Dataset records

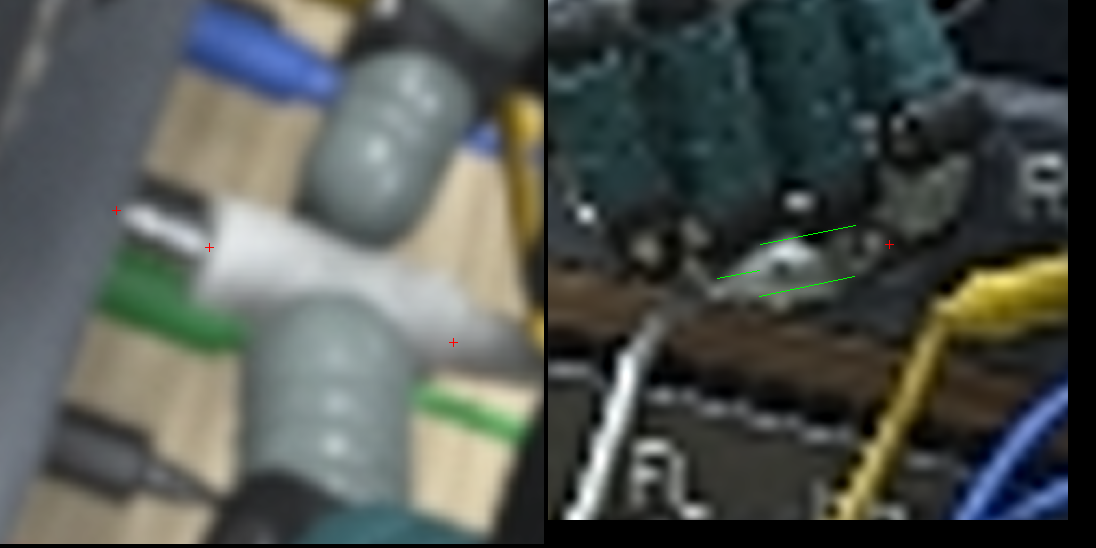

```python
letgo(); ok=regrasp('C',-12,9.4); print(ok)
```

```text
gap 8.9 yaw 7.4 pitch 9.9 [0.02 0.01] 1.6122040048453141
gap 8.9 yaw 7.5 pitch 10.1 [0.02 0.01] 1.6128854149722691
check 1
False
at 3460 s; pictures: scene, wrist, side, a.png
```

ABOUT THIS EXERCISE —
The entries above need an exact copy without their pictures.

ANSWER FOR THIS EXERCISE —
```python
letgo(); ok=regrasp('C',-12,9.4); print(ok)
```

```text
gap 8.9 yaw 7.4 pitch 9.9 [0.02 0.01] 1.6122040048453141
gap 8.9 yaw 7.5 pitch 10.1 [0.02 0.01] 1.6128854149722691
check 1
False
at 3460 s; pictures: scene, wrist, side, a.png
```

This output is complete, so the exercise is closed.